In a statement, Netanyahu’s office added that his war cabinet approved continuing an operation in Rafah. Jordan’s Foreign Minister Ayman Safadi said on social media site X that Netanyahu was jeopardizing a ceasefire by bombing Rafah.

An Israeli official, speaking on condition of anonymity, said the proposal that Hamas approved was a watered-down version of an Egyptian offer and included elements that Israel could not accept.

“This would appear to be a ruse intended to make Israel look like the side refusing a deal,” said the Israeli official.

Another official briefed on the agreement said Hamas had agreed to the phased ceasefire and hostage release deal Israel proposed on April 27 with only minor changes that did not affect the main parts of the proposal.

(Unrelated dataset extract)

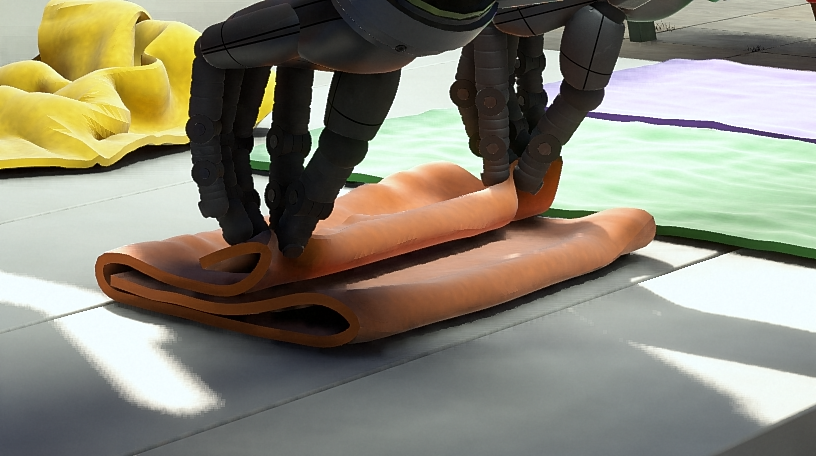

U.S. State Department spokesman Matthew Miller said Washington would discuss the Hamas response with its allies in the coming hours, and a deal was “absolutely achievable”.

More than 34,600 Palestinians have been killed in the conflict, according to Gaza health officials. The U.N. has said famine is imminent in the enclave.

The war began when Hamas militants attacked Israel on Oct. 7, killing about 1,200 people and abducting 252 others, of whom 133 are believed to remain in captivity in Gaza, according to Israeli tallies.